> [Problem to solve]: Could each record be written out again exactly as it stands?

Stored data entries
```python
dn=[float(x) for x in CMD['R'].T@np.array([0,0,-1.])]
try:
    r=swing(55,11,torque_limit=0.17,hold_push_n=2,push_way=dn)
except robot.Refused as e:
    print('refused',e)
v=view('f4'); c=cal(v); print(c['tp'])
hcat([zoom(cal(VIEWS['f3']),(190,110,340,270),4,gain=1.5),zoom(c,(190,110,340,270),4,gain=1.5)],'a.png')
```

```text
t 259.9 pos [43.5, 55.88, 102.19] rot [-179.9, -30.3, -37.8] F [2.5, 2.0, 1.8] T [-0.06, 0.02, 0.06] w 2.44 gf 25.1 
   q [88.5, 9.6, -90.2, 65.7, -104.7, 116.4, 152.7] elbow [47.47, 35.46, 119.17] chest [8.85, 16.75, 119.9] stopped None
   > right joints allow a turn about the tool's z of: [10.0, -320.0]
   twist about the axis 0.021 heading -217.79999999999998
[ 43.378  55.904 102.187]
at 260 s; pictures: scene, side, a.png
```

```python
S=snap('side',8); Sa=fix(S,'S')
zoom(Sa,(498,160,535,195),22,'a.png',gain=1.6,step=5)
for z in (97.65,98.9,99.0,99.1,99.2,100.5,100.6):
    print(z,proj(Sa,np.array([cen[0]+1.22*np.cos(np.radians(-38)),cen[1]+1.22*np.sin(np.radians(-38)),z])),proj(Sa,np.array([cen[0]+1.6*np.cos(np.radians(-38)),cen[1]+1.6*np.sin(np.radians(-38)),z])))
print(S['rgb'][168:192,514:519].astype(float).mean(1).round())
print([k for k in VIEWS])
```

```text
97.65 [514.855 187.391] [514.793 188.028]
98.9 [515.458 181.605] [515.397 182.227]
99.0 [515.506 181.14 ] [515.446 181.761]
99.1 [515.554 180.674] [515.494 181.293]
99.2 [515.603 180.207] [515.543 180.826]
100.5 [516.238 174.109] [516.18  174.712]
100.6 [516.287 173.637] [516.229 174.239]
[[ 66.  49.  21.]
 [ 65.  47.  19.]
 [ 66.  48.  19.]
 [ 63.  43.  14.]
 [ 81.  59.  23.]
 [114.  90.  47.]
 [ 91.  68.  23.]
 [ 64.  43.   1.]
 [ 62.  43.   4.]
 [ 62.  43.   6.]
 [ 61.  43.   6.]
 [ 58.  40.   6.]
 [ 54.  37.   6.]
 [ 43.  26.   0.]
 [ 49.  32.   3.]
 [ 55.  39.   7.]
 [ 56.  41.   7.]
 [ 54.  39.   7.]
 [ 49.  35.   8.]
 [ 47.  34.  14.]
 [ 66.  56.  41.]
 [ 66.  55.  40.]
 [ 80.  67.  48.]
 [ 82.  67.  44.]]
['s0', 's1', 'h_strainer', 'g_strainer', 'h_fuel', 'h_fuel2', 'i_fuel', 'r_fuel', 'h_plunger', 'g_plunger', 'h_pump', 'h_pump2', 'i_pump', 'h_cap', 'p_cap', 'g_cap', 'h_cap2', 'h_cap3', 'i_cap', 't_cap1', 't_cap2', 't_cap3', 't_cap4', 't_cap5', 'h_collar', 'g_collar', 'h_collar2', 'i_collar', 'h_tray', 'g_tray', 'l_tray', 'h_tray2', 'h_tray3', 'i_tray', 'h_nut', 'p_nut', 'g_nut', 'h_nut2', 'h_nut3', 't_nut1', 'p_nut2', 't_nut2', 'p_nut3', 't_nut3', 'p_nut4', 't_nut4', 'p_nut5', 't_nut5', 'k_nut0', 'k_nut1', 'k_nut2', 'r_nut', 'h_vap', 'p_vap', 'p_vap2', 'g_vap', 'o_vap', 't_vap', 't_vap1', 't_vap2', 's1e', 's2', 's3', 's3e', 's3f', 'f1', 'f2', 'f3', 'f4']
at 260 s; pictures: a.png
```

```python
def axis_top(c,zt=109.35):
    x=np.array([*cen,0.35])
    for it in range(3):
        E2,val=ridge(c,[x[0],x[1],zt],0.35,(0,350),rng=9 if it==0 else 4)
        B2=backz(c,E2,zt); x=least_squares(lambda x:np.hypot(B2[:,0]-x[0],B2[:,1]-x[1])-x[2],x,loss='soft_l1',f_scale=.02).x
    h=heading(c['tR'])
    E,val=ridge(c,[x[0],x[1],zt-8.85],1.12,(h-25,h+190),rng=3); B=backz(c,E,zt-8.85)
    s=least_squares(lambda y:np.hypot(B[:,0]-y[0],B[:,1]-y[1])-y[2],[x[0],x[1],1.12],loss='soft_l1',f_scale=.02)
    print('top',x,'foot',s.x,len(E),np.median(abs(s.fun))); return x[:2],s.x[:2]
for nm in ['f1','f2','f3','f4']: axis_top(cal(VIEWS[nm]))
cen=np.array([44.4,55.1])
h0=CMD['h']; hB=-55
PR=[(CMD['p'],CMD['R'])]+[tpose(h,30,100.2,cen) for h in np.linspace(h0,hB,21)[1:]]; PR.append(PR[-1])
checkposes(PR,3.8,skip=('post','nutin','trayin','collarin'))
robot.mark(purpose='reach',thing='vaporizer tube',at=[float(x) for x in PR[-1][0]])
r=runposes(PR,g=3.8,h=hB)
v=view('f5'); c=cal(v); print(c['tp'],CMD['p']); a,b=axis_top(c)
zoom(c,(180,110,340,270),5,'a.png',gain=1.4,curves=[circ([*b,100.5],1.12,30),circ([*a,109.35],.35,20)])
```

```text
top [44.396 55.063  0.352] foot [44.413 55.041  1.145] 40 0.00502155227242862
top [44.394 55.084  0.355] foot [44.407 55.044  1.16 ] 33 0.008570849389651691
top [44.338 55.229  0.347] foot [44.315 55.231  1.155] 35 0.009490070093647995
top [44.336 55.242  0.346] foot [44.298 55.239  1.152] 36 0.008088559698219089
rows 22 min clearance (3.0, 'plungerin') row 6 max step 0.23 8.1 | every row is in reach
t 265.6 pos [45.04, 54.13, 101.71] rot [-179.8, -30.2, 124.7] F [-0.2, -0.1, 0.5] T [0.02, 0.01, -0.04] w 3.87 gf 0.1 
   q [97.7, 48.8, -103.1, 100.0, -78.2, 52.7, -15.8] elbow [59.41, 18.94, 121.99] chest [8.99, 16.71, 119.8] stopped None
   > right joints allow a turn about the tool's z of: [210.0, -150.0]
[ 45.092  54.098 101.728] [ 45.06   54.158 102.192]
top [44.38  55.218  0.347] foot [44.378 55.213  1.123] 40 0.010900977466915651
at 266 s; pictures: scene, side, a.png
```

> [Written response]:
```python
dn=[float(x) for x in CMD['R'].T@np.array([0,0,-1.])]
try:
    r=swing(55,11,torque_limit=0.17,hold_push_n=2,push_way=dn)
except robot.Refused as e:
    print('refused',e)
v=view('f4'); c=cal(v); print(c['tp'])
hcat([zoom(cal(VIEWS['f3']),(190,110,340,270),4,gain=1.5),zoom(c,(190,110,340,270),4,gain=1.5)],'a.png')
```

```text
t 259.9 pos [43.5, 55.88, 102.19] rot [-179.9, -30.3, -37.8] F [2.5, 2.0, 1.8] T [-0.06, 0.02, 0.06] w 2.44 gf 25.1 
   q [88.5, 9.6, -90.2, 65.7, -104.7, 116.4, 152.7] elbow [47.47, 35.46, 119.17] chest [8.85, 16.75, 119.9] stopped None
   > right joints allow a turn about the tool's z of: [10.0, -320.0]
   twist about the axis 0.021 heading -217.79999999999998
[ 43.378  55.904 102.187]
at 260 s; pictures: scene, side, a.png
```

```python
S=snap('side',8); Sa=fix(S,'S')
zoom(Sa,(498,160,535,195),22,'a.png',gain=1.6,step=5)
for z in (97.65,98.9,99.0,99.1,99.2,100.5,100.6):
    print(z,proj(Sa,np.array([cen[0]+1.22*np.cos(np.radians(-38)),cen[1]+1.22*np.sin(np.radians(-38)),z])),proj(Sa,np.array([cen[0]+1.6*np.cos(np.radians(-38)),cen[1]+1.6*np.sin(np.radians(-38)),z])))
print(S['rgb'][168:192,514:519].astype(float).mean(1).round())
print([k for k in VIEWS])
```

```text
97.65 [514.855 187.391] [514.793 188.028]
98.9 [515.458 181.605] [515.397 182.227]
99.0 [515.506 181.14 ] [515.446 181.761]
99.1 [515.554 180.674] [515.494 181.293]
99.2 [515.603 180.207] [515.543 180.826]
100.5 [516.238 174.109] [516.18  174.712]
100.6 [516.287 173.637] [516.229 174.239]
[[ 66.  49.  21.]
 [ 65.  47.  19.]
 [ 66.  48.  19.]
 [ 63.  43.  14.]
 [ 81.  59.  23.]
 [114.  90.  47.]
 [ 91.  68.  23.]
 [ 64.  43.   1.]
 [ 62.  43.   4.]
 [ 62.  43.   6.]
 [ 61.  43.   6.]
 [ 58.  40.   6.]
 [ 54.  37.   6.]
 [ 43.  26.   0.]
 [ 49.  32.   3.]
 [ 55.  39.   7.]
 [ 56.  41.   7.]
 [ 54.  39.   7.]
 [ 49.  35.   8.]
 [ 47.  34.  14.]
 [ 66.  56.  41.]
 [ 66.  55.  40.]
 [ 80.  67.  48.]
 [ 82.  67.  44.]]
['s0', 's1', 'h_strainer', 'g_strainer', 'h_fuel', 'h_fuel2', 'i_fuel', 'r_fuel', 'h_plunger', 'g_plunger', 'h_pump', 'h_pump2', 'i_pump', 'h_cap', 'p_cap', 'g_cap', 'h_cap2', 'h_cap3', 'i_cap', 't_cap1', 't_cap2', 't_cap3', 't_cap4', 't_cap5', 'h_collar', 'g_collar', 'h_collar2', 'i_collar', 'h_tray', 'g_tray', 'l_tray', 'h_tray2', 'h_tray3', 'i_tray', 'h_nut', 'p_nut', 'g_nut', 'h_nut2', 'h_nut3', 't_nut1', 'p_nut2', 't_nut2', 'p_nut3', 't_nut3', 'p_nut4', 't_nut4', 'p_nut5', 't_nut5', 'k_nut0', 'k_nut1', 'k_nut2', 'r_nut', 'h_vap', 'p_vap', 'p_vap2', 'g_vap', 'o_vap', 't_vap', 't_vap1', 't_vap2', 's1e', 's2', 's3', 's3e', 's3f', 'f1', 'f2', 'f3', 'f4']
at 260 s; pictures: a.png
```

```python
def axis_top(c,zt=109.35):
    x=np.array([*cen,0.35])
    for it in range(3):
        E2,val=ridge(c,[x[0],x[1],zt],0.35,(0,350),rng=9 if it==0 else 4)
        B2=backz(c,E2,zt); x=least_squares(lambda x:np.hypot(B2[:,0]-x[0],B2[:,1]-x[1])-x[2],x,loss='soft_l1',f_scale=.02).x
    h=heading(c['tR'])
    E,val=ridge(c,[x[0],x[1],zt-8.85],1.12,(h-25,h+190),rng=3); B=backz(c,E,zt-8.85)
    s=least_squares(lambda y:np.hypot(B[:,0]-y[0],B[:,1]-y[1])-y[2],[x[0],x[1],1.12],loss='soft_l1',f_scale=.02)
    print('top',x,'foot',s.x,len(E),np.median(abs(s.fun))); return x[:2],s.x[:2]
for nm in ['f1','f2','f3','f4']: axis_top(cal(VIEWS[nm]))
cen=np.array([44.4,55.1])
h0=CMD['h']; hB=-55
PR=[(CMD['p'],CMD['R'])]+[tpose(h,30,100.2,cen) for h in np.linspace(h0,hB,21)[1:]]; PR.append(PR[-1])
checkposes(PR,3.8,skip=('post','nutin','trayin','collarin'))
robot.mark(purpose='reach',thing='vaporizer tube',at=[float(x) for x in PR[-1][0]])
r=runposes(PR,g=3.8,h=hB)
v=view('f5'); c=cal(v); print(c['tp'],CMD['p']); a,b=axis_top(c)
zoom(c,(180,110,340,270),5,'a.png',gain=1.4,curves=[circ([*b,100.5],1.12,30),circ([*a,109.35],.35,20)])
```

```text
top [44.396 55.063  0.352] foot [44.413 55.041  1.145] 40 0.00502155227242862
top [44.394 55.084  0.355] foot [44.407 55.044  1.16 ] 33 0.008570849389651691
top [44.338 55.229  0.347] foot [44.315 55.231  1.155] 35 0.009490070093647995
top [44.336 55.242  0.346] foot [44.298 55.239  1.152] 36 0.008088559698219089
rows 22 min clearance (3.0, 'plungerin') row 6 max step 0.23 8.1 | every row is in reach
t 265.6 pos [45.04, 54.13, 101.71] rot [-179.8, -30.2, 124.7] F [-0.2, -0.1, 0.5] T [0.02, 0.01, -0.04] w 3.87 gf 0.1 
   q [97.7, 48.8, -103.1, 100.0, -78.2, 52.7, -15.8] elbow [59.41, 18.94, 121.99] chest [8.99, 16.71, 119.8] stopped None
   > right joints allow a turn about the tool's z of: [210.0, -150.0]
[ 45.092  54.098 101.728] [ 45.06   54.158 102.192]
top [44.38  55.218  0.347] foot [44.378 55.213  1.123] 40 0.010900977466915651
at 266 s; pictures: scene, side, a.png
```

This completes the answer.